From 1991, the Czech Republic, originally as part of Czechoslovakia and since 1993 in its own right, has been a member of the Visegrád Group and from 1995, the OECD. The Czech Republic joined NATO on 12 March 1999 and the European Union on 1 May 2004. On 21 December 2007 the Czech Republic joined the Schengen Area.

Until 2017, either the Czech Social Democratic Party or the Civic Democratic Party had led the governments of the Czech Republic. In October 2017, the right-wing populist movement ANO 2011, led by the country's second-richest man, Andrej Babiš, who won the election with three times the vote of his closest rival, the centre-right Civic Democrats. In December 2017, Czech President Miloš Zeman appointed Andrej Babiš as the new prime minister.
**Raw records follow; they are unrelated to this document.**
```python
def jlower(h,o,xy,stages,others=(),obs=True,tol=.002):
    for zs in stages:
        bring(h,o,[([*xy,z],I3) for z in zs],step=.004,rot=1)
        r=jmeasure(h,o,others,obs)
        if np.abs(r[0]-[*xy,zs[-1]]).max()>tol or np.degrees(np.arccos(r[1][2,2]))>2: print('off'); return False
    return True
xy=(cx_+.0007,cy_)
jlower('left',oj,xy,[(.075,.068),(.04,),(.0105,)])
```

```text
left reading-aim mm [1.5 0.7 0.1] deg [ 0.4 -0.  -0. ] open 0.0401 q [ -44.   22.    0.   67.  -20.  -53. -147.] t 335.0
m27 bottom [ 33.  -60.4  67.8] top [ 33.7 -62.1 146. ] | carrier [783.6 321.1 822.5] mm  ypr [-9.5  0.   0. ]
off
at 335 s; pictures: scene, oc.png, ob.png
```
On 28 November 2021, Czech President Miloš Zeman appointed opposition leader Petr Fiala as the country's new prime minister. The centre-right coalition Spolu (meaning Together) won tightly contested legislative elections in October 2021 against Prime Minister Andrej Babiš and his ANO party. In January 2023, Former NATO general Petr Pavel won the election runoff over Andrej Babiš to succeed Miloš Zeman as the fourth president of the Czech Republic. In December 2025, Babis returned as the Czech Republic's new prime minister, following the ANO party's win in the October parliamentary election.